Seja sincero: quanto do conhecimento que você faz uso hoje em sua profissão foi adquirido em disciplinas da faculdade?
Esta questão vem me intrigando a algum tempo, espreitando aqui e ali, furtivamente. Finalmente, pegou-me fortemente quando soube da possibilidade de realizar atendimentos em meu estágio durante o ano que vem e, principalmente, pelo fato de perceber que estou a caminho de completar a metade de minha graduação.

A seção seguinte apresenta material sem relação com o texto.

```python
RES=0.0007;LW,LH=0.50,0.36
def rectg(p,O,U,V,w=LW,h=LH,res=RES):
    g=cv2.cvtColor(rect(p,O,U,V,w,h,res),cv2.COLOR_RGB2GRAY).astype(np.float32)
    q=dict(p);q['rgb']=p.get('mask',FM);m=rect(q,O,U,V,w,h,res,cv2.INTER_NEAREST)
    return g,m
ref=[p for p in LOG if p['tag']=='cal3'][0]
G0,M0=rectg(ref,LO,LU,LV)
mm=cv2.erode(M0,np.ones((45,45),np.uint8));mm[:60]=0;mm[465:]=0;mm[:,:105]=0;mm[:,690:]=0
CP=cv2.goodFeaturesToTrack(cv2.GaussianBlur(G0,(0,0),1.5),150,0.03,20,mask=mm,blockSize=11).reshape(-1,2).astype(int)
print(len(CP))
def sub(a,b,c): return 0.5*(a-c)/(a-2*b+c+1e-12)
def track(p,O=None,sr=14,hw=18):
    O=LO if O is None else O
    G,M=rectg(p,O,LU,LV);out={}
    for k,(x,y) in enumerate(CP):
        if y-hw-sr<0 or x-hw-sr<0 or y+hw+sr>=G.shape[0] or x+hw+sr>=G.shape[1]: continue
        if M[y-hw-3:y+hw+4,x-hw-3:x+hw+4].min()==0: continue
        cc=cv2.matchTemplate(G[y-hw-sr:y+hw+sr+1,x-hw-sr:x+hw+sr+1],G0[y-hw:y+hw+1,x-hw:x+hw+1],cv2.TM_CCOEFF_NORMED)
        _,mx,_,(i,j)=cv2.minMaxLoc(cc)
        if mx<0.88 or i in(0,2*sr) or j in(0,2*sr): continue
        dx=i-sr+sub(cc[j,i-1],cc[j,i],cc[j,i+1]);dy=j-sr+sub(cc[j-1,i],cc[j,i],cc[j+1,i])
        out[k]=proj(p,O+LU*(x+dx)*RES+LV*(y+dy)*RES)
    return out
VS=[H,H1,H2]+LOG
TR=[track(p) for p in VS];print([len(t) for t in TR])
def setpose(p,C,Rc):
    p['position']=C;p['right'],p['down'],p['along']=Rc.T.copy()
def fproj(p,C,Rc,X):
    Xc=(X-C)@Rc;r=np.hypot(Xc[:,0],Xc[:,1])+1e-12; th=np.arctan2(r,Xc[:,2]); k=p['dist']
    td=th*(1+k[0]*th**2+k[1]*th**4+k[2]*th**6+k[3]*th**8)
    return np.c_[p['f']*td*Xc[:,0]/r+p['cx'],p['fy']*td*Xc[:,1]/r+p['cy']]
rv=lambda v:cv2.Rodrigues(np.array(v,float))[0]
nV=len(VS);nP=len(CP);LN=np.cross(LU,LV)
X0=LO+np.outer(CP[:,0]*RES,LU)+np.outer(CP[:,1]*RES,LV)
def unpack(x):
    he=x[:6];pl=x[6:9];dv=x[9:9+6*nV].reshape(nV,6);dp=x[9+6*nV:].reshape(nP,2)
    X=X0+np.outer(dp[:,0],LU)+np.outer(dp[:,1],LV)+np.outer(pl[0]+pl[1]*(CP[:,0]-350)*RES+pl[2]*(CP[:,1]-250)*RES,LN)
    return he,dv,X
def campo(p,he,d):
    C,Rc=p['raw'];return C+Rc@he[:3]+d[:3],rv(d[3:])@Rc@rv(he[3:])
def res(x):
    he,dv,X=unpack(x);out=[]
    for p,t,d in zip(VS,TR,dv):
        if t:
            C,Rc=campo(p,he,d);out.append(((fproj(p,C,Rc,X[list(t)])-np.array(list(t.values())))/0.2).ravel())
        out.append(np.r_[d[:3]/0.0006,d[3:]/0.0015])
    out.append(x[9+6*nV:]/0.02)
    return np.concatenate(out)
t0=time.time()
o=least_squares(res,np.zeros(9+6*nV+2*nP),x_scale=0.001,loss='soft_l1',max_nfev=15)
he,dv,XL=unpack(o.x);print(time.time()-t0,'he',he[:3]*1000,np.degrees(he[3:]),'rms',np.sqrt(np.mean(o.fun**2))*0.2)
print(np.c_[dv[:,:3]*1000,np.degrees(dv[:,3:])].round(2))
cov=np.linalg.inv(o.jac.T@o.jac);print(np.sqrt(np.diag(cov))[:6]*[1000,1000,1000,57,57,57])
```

Encaminho-me para o terceiro ano da graduação em psicologia e, no entanto, não me sinto minimamente qualificada para exercer tal profissão!
Contra tal acusação, alguns poderão argumentar: "É cedo ainda", ao qual outros dirão: "Algumas coisas você só aprende na prática"
Peço perdão se o leitor compartilha destas idéias, mas absolutamente não acredito em sua validade. Tentarei, aqui, expor meu descontentamento.
A graduação é tida hoje, ao menos no Brasil, como a principal forma de adquirir habilidade e conhecimento para desenvolver atividades profissionais. No entanto, não estou muito certa da sua capacidade para cumprir esta função. A maior parte das disciplinas ministradas são essencialmente introdutórias ou tendem muito para a generalização de conceitos. Ao final, sabe-se sobre muito, mas quase nada sobre o essencial.
O que percebo hoje, na minha graduação em Psicologia, é que perde-se muito tempo para "formar a base" e pouco dedica-se ao ensino de conceitos e estratégias práticas fundamentais ao exercício da função de psicólogo. Estudos sobre a estrutura do cérebro, seu mecanismo de funcionamento e especialmente a história da disciplina somam grande parte do calendário acadêmico. Também o fazem disciplinas relacionadas a pesquisa, a despeito do fato de que apenas uma pequena porcentagem dos estuidantes seguirá carreira acadêmica.
Não acredito que tais conhecimentos sejam "inúteis". Reconheço sua importância, prezando, no entanto, por um remanejamento da dedicação dispensada a cada uma delas. Acredito na importância de se compreender o funcionamento anatômico e fisiológico do cerebro. No entanto, acredito ainda mais na necessidade de se obter um entendimento completo acerca de suas especificidades na ocorrência de neuropatologias. Da mesma forma, compreendo a importância do conhecimento da história de uma disciplina. Mas não compreendo o fato de seu estudo por vezes suplantar o estudo das contribuições atuais da disciplina em termos de conceitos e teorias. Afinal, são estes conceitos e teorias que - espera-se - deverão embasar a prática do profissional.
Em resumo, a graduação tem, pois, dedicado-se a fornecer a base para o formação do profissional. Isso não seria ruim não fosse o fato de que o aprofundamento fica creditado ao estudo externo às obrigações da graduação - o que nem sempre acontece.
Assim, bons profissionais devem atentar-se para cursos e especializações externas, além de montantes de livros infindáveis. Enquanto colocamos no mercado uma maioria de profissionais que não dispõe de tempo, dinheiro ou vontade para tal façanha. E pagamos por isso.
Ou a estrutura da graduação deveria ser modoficada ou deveríamos admitir, enfim, que esta não é capaz de formar sozinha profissionais completos para o mercado de trabalho.